If your arm weighs 10 pounds and you’re in a jet pulling 50g, it feels like you’re lifting 50 pounds to move it, says one of the Canadian Snowbirds who attended a special reception at the Delta Grand Hotel this week.
The Snowbirds are a large attraction in Kelowna, regularly making stops in this city to wow audiences along the waterfront with their aerial acrobatics; but Wednesday’s visit was special.
Organized by local advocate Lisa Merrick, the chairperson for this event, the visit should help raise upwards of $40,000 for the CHILD Foundation, a non-profit organization dedicated to helping children with intestinal issues.

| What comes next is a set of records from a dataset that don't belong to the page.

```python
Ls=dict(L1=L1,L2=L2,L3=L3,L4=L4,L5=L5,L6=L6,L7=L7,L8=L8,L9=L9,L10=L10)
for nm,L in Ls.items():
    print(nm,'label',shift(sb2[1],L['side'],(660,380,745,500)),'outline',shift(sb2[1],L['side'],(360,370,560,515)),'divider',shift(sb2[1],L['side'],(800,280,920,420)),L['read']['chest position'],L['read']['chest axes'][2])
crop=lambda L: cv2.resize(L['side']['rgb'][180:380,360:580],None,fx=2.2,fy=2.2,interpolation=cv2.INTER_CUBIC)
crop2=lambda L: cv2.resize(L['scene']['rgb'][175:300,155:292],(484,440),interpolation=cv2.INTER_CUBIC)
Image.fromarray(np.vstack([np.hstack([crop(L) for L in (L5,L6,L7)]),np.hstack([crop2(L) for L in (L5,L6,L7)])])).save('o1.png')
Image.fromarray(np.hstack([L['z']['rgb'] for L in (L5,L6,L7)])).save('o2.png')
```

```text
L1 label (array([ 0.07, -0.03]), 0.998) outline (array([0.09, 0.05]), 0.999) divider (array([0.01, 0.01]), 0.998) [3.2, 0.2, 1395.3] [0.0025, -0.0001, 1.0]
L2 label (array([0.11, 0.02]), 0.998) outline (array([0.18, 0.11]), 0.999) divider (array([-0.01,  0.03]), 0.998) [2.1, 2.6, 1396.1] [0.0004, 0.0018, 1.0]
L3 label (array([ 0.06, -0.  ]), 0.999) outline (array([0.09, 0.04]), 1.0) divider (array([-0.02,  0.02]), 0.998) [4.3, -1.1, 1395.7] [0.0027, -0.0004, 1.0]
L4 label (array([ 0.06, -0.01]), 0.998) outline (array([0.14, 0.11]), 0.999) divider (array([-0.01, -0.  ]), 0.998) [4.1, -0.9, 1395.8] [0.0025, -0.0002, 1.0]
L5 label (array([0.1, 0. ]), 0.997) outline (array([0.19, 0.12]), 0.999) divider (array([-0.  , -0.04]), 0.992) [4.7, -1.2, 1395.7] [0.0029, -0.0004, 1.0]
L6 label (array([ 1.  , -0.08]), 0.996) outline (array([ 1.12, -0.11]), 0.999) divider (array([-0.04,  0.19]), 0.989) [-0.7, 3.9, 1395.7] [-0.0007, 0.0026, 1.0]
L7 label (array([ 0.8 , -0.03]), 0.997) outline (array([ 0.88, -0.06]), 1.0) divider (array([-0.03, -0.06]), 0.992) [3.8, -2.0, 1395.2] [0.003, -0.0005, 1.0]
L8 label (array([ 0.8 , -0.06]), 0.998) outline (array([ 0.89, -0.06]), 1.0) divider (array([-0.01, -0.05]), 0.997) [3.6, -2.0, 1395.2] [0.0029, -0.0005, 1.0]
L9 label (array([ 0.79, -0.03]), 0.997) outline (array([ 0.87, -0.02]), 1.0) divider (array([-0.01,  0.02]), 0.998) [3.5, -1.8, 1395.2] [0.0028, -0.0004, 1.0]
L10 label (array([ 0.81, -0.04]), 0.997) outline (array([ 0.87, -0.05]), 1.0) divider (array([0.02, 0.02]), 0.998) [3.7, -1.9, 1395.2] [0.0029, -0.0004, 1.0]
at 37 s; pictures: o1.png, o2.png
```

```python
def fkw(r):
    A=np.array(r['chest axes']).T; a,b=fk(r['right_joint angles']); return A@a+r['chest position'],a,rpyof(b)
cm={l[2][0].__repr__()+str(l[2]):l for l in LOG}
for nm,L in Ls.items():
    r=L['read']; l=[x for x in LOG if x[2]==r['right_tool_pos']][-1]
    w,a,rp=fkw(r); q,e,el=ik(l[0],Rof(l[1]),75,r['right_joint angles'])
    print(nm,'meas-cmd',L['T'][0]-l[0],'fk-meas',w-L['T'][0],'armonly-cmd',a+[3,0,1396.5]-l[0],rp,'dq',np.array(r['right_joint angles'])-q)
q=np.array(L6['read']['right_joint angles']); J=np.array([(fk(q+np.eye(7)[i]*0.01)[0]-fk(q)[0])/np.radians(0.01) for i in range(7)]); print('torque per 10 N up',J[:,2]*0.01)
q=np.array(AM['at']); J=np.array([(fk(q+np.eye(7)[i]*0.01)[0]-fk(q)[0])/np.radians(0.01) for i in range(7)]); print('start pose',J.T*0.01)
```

“When I was 16, I was diagnosed with ulcerative colitis. The CHILD Foundation stands for Children with Intestinal and Liver Disorders and I heard about the foundation because the Snowbirds were doing a show for the CHILD Foundation in White Rock. I was living there at the time, and my dad used to be a Snowbird back in the ’80s, so it was this cool connection and I started doing work for them,” said Merrick.
The CHILD Foundation is the baby of long-time B.C. politician Grace McCarthy, who has vowed not to retire until she has a cure for Crohn’s disease, inflammatory bowl disease and the other health problems CHILD addresses.
McCarthy was in town to watch the show and thank the Snowbirds personally for their impressive performance.
With tricks like the comrade loop, seven-planes strong, the seemingly death-defying kaleidoscope and the mirror image, a move made famous by the movie Top Gun’s shot of one pilot flying flip-side in his plane over another plane, impressive might even be an understatement.
As it happens, one really does have to be a ‘top dog’ to fly these patterns.
Every one of the pilots spends four to six years earning their military wings and needs an additional 1,200 hours in an ejection seat, or high-performance aircraft, to apply.
“Once you have those conditions, the wings and the hours, he or she applies to the team and if it looks good they come to Moose Jaw, fly the plane for a little bit, we check out their hands and their feet and see how well they learn and adapt to formation flying…how well coordinated they are; and then we take four of them,” said Thomas Edelson, Canadian Snowbirds public affairs.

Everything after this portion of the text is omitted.